O deputado federal Zé Trovão deve assumir a relatoria da Medida Provisória 1.343/2026, conhecida como “MP dos Caminhoneiros”, na Câmara dos Deputados. A indicação será feita pelo presidente da Casa, Hugo Motta, e foi bem recebida por parlamentares ligados ao setor de transporte.
A proposta, editada pelo governo federal, tem como principal objetivo reforçar a obrigatoriedade do cumprimento do piso mínimo do frete rodoviário em todo o país. A medida surge em resposta à pressão de caminhoneiros diante da alta no preço do diesel e do risco de uma nova paralisação nacional.
“MP busca garantir frete mínimo e evitar nova greve de caminhoneiros”
O texto foi publicado em março no Diário Oficial da União após negociações com representantes da categoria. A iniciativa tenta dar mais segurança aos transportadores autônomos e empresas, além de ampliar a fiscalização sobre os contratos de frete.

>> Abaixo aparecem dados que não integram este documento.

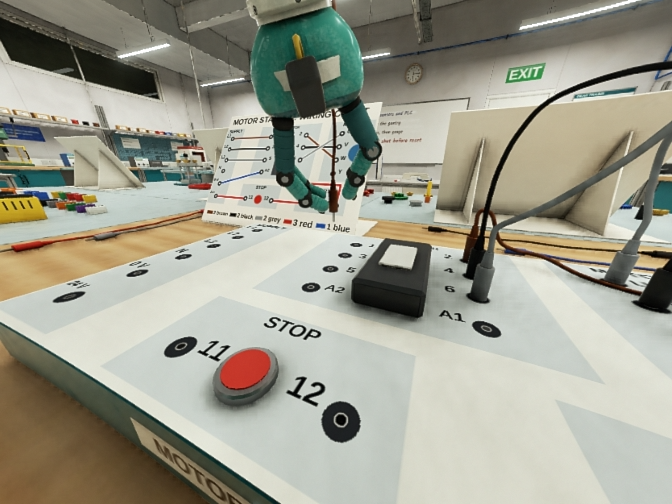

Entre os principais pontos da MP está a exigência de registro de todas as operações por meio do Código Identificador da Operação de Transporte (CIOT). O sistema permitirá à Agência Nacional de Transportes Terrestres monitorar os valores pagos e identificar irregularidades, especialmente casos de pagamento abaixo do piso mínimo.
“Empresas podem ser multadas em até R$ 10 milhões por descumprimento”
A proposta também endurece as punições para quem descumprir as regras. Transportadoras podem ter o registro suspenso ou até mesmo a autorização de funcionamento cancelada por até dois anos, em casos considerados graves. Já os contratantes estarão sujeitos a multas que variam de R$ 1 milhão a R$ 10 milhões por operação irregular.
Outro avanço previsto é a integração de dados entre a ANTT, a Receita Federal e os fiscos estaduais e municipais, ampliando o controle e a transparência das operações de transporte de cargas no Brasil.
IMPACTOS PARA MINAS GERAIS
Em Minas Gerais, estado com forte presença do transporte rodoviário de cargas — especialmente nas regiões industriais e mineradoras —, a medida pode impactar diretamente o custo logístico e a dinâmica do setor. O estado é estratégico para o escoamento de produção agrícola e mineral, além de concentrar importantes rodovias federais.
Especialistas avaliam que o reforço na fiscalização do frete pode trazer mais previsibilidade para caminhoneiros autônomos, mas também pode elevar custos para empresas que dependem do transporte rodoviário.